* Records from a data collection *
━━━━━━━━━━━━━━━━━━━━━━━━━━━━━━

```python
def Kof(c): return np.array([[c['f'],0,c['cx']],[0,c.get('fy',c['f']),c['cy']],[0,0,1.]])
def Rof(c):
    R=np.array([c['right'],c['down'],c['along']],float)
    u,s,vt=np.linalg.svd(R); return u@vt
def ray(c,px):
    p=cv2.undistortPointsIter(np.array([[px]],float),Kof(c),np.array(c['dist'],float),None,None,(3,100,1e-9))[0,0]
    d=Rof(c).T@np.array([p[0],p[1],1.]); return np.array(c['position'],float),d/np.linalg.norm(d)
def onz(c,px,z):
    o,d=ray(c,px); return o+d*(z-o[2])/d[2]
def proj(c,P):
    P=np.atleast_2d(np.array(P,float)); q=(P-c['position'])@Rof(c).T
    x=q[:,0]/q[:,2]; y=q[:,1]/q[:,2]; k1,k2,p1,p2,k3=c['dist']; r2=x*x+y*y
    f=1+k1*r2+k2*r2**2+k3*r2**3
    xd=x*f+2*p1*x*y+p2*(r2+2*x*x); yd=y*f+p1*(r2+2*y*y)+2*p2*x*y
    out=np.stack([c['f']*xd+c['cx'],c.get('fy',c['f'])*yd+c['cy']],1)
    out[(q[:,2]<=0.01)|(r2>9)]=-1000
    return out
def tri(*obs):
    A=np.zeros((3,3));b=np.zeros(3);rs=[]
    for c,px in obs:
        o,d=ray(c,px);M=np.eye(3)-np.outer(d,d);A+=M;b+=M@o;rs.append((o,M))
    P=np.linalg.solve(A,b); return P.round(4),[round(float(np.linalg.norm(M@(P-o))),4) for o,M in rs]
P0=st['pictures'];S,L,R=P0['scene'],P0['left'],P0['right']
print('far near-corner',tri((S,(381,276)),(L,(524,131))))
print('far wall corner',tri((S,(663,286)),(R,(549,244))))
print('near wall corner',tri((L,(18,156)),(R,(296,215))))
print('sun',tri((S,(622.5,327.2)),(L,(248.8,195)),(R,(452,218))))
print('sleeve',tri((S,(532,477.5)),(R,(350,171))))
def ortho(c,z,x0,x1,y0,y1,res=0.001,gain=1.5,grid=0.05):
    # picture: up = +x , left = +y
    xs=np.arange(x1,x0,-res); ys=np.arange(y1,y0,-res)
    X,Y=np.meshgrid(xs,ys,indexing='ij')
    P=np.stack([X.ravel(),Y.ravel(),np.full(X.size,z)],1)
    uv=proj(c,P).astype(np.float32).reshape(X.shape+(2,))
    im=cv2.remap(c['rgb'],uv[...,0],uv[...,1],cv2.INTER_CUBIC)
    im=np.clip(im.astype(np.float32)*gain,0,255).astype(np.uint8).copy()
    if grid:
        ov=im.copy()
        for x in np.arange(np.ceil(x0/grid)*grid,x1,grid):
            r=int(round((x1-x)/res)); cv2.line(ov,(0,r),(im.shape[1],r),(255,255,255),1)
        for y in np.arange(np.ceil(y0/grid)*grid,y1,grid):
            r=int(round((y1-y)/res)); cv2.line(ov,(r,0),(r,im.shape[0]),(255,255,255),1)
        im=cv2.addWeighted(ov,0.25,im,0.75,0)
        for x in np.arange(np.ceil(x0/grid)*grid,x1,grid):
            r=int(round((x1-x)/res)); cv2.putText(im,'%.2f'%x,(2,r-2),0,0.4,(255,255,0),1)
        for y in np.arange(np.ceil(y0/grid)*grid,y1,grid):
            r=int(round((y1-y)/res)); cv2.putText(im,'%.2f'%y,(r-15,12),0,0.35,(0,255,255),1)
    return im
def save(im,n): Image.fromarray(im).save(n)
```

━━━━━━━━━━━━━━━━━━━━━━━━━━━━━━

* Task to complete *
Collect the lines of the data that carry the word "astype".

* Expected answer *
    uv=proj(c,P).astype(np.float32).reshape(X.shape+(2,))
    im=np.clip(im.astype(np.float32)*gain,0,255).astype(np.uint8).copy()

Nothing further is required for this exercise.